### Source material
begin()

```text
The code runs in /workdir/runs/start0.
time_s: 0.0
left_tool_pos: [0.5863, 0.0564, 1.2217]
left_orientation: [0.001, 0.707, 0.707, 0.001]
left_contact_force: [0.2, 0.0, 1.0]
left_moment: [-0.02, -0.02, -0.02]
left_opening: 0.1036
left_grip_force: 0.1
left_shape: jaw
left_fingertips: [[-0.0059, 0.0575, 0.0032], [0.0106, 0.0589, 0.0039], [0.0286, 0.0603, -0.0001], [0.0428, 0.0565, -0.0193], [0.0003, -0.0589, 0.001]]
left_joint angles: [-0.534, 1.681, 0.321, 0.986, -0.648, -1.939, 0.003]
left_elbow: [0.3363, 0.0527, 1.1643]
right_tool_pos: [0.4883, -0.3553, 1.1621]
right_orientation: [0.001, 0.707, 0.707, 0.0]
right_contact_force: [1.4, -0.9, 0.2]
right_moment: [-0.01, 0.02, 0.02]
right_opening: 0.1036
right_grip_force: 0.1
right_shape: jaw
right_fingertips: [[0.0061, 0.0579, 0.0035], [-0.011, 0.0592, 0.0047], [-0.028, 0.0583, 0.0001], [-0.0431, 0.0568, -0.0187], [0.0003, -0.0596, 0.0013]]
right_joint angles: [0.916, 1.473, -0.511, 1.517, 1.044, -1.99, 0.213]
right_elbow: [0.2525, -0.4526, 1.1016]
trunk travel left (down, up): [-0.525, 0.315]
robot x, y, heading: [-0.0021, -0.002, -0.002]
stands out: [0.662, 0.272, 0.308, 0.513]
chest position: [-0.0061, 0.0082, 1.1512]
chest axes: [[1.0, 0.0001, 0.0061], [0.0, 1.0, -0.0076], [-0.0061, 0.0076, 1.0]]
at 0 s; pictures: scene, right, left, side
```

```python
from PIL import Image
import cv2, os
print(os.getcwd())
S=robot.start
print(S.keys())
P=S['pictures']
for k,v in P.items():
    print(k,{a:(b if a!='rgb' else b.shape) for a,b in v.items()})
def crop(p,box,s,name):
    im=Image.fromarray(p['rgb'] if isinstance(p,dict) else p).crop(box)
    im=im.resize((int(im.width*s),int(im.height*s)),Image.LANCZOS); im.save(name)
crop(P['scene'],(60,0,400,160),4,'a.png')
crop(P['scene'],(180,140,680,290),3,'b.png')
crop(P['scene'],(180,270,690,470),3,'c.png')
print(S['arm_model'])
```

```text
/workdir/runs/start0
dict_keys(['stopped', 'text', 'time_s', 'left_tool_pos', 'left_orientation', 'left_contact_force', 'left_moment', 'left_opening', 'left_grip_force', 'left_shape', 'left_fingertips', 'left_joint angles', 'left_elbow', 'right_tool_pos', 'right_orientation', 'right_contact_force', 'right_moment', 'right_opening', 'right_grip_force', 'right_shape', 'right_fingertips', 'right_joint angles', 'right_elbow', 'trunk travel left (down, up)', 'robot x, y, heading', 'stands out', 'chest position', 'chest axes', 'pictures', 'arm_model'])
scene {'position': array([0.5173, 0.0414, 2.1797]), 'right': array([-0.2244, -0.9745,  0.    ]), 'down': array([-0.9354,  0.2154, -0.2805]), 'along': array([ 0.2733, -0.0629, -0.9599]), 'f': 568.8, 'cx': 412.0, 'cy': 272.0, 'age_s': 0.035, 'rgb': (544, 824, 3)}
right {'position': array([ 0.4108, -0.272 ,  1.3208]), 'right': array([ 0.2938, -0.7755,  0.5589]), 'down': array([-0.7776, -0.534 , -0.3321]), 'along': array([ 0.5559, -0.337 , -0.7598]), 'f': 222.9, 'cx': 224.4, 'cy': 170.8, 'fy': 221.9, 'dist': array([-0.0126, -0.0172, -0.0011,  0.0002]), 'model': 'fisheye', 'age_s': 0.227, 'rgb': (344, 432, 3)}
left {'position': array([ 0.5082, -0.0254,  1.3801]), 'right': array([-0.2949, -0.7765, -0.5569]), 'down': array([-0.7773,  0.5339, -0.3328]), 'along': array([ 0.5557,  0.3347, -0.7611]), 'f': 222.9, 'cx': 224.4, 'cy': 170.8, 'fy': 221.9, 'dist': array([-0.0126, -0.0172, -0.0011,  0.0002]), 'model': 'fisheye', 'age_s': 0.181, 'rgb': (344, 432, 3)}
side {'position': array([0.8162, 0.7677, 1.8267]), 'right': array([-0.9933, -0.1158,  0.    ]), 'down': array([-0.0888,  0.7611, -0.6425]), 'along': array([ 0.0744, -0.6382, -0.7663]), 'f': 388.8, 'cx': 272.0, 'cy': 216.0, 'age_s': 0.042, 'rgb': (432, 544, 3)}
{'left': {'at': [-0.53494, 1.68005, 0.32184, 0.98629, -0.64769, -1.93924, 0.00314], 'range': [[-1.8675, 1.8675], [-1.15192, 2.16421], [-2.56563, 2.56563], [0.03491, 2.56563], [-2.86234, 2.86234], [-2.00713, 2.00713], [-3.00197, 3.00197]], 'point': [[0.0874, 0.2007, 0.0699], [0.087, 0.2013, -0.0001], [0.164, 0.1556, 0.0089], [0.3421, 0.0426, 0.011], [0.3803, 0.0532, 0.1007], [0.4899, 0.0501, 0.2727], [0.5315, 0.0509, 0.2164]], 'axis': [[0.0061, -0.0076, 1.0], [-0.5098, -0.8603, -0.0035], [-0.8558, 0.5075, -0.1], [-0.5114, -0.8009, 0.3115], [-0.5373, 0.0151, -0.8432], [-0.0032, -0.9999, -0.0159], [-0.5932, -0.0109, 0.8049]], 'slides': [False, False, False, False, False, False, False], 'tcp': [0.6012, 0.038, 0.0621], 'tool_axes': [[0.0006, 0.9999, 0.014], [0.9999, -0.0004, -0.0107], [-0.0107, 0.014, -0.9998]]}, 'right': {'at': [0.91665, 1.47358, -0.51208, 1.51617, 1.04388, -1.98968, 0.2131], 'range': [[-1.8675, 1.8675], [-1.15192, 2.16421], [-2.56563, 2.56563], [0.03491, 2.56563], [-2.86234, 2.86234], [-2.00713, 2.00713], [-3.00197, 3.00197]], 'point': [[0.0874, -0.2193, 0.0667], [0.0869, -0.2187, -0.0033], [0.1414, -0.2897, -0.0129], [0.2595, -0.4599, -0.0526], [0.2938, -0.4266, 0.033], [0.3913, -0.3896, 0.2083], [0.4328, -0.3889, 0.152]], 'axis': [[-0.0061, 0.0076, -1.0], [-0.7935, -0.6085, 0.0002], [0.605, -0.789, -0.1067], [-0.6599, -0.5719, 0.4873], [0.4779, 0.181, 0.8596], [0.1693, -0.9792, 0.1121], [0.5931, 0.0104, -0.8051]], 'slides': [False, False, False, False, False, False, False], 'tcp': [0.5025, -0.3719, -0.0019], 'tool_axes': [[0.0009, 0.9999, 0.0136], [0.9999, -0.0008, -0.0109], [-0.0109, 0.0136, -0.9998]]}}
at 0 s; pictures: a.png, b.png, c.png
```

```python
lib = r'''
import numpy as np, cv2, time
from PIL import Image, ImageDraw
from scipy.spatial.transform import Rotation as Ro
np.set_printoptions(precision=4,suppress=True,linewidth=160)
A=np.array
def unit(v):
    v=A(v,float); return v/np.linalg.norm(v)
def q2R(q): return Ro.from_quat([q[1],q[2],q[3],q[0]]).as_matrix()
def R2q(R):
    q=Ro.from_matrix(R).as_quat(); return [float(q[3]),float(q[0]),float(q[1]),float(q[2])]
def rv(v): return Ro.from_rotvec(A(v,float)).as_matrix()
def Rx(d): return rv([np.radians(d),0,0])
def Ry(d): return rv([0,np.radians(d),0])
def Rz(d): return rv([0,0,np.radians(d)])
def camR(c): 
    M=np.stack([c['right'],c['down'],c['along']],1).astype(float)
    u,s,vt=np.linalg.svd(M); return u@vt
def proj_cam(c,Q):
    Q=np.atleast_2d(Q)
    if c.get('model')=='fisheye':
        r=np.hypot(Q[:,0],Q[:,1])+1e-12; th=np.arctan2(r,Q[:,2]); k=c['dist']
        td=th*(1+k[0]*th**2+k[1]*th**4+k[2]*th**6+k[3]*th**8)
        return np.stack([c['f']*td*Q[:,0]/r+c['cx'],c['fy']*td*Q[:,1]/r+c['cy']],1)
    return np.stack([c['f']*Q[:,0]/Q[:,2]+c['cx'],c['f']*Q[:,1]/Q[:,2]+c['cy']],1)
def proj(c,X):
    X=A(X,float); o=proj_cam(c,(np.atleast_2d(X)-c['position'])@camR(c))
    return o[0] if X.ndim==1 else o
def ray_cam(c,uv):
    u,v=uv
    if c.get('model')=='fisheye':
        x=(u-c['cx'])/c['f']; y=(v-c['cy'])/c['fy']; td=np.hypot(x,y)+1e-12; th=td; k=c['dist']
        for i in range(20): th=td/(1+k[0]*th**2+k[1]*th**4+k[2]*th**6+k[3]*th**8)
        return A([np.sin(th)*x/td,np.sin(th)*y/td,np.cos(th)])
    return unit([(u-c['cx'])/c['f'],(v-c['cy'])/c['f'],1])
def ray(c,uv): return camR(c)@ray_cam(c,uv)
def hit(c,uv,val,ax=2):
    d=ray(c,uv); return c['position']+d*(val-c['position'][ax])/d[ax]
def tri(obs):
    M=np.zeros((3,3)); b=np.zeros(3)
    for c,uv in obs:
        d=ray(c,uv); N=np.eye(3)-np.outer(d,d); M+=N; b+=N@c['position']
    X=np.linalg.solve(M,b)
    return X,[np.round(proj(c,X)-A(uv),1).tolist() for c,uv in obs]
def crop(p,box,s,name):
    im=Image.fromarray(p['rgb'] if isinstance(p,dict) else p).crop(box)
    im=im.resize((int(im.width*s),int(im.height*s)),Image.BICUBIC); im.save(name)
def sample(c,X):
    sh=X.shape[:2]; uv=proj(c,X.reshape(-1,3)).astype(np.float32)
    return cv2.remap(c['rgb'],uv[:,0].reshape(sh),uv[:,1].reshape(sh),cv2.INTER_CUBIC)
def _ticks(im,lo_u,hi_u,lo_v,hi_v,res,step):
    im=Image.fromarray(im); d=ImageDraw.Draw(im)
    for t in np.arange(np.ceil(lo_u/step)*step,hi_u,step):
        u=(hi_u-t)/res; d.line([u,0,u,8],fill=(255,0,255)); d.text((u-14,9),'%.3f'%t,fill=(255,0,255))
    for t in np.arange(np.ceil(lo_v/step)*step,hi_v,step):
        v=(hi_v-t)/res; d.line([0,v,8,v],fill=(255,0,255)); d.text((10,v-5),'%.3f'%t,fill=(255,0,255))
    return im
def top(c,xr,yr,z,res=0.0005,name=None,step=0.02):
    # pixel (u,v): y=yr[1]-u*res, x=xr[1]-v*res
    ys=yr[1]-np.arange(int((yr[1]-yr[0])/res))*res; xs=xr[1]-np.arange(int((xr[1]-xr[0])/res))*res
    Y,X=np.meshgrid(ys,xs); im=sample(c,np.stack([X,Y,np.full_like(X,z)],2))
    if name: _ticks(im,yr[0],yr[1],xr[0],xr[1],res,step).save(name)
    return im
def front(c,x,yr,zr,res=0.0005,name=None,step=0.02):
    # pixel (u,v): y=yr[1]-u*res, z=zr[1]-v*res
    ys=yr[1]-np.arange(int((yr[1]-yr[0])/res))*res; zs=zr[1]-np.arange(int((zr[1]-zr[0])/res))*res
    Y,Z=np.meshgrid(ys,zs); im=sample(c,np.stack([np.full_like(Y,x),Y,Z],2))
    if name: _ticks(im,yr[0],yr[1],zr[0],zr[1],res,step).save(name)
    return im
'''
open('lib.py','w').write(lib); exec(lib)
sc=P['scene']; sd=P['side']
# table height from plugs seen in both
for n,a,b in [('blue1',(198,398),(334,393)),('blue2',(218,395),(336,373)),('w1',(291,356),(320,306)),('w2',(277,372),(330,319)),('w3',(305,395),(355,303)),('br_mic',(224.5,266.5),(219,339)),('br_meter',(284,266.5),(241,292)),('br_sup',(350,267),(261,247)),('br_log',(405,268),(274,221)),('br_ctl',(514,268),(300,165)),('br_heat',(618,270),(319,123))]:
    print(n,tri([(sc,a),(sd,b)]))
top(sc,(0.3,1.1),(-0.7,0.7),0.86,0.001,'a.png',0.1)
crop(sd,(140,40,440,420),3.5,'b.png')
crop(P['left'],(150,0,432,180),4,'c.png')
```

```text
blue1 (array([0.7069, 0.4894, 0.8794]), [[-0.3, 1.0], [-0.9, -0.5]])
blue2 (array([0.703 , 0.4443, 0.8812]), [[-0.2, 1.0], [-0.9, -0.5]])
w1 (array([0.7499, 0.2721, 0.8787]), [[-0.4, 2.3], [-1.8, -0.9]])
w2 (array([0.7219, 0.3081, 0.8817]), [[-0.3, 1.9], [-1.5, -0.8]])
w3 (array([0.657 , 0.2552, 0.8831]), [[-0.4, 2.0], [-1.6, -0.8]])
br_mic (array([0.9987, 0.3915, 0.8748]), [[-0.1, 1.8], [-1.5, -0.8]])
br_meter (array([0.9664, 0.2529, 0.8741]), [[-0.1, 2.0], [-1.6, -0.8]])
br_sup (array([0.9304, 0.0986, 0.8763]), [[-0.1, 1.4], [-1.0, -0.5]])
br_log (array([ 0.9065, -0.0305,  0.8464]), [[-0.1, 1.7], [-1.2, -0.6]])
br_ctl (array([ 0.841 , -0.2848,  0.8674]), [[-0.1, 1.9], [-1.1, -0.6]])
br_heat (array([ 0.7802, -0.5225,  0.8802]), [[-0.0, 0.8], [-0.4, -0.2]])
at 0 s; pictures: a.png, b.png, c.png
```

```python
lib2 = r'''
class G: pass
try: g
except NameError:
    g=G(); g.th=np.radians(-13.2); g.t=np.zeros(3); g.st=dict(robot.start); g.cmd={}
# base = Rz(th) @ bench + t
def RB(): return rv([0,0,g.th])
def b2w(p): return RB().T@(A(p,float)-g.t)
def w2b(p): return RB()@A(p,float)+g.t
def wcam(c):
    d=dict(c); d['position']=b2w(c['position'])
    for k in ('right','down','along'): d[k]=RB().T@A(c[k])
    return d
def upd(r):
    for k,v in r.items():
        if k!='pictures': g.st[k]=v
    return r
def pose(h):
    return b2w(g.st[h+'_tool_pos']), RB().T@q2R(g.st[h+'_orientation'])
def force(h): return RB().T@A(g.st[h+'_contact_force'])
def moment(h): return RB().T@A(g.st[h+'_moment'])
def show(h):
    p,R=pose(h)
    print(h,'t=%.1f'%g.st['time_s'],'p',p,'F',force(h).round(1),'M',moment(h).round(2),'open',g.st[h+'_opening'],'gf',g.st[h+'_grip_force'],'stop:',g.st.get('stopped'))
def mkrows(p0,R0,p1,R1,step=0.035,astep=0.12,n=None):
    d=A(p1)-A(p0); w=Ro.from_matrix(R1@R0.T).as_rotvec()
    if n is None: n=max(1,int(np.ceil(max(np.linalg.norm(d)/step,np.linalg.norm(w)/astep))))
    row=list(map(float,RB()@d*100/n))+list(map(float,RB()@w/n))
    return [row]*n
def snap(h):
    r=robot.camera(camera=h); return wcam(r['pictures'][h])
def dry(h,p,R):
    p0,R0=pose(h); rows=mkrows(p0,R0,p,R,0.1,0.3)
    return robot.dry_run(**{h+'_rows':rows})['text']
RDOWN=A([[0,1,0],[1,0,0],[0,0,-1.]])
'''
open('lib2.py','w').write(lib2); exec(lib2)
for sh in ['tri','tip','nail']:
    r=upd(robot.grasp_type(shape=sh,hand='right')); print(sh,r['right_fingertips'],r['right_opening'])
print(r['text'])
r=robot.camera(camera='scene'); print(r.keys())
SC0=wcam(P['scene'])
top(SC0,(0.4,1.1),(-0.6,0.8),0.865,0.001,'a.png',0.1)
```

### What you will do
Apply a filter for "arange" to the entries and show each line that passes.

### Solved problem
    for t in np.arange(np.ceil(lo_u/step)*step,hi_u,step):
    for t in np.arange(np.ceil(lo_v/step)*step,hi_v,step):
    ys=yr[1]-np.arange(int((yr[1]-yr[0])/res))*res; xs=xr[1]-np.arange(int((xr[1]-xr[0])/res))*res
    ys=yr[1]-np.arange(int((yr[1]-yr[0])/res))*res; zs=zr[1]-np.arange(int((zr[1]-zr[0])/res))*res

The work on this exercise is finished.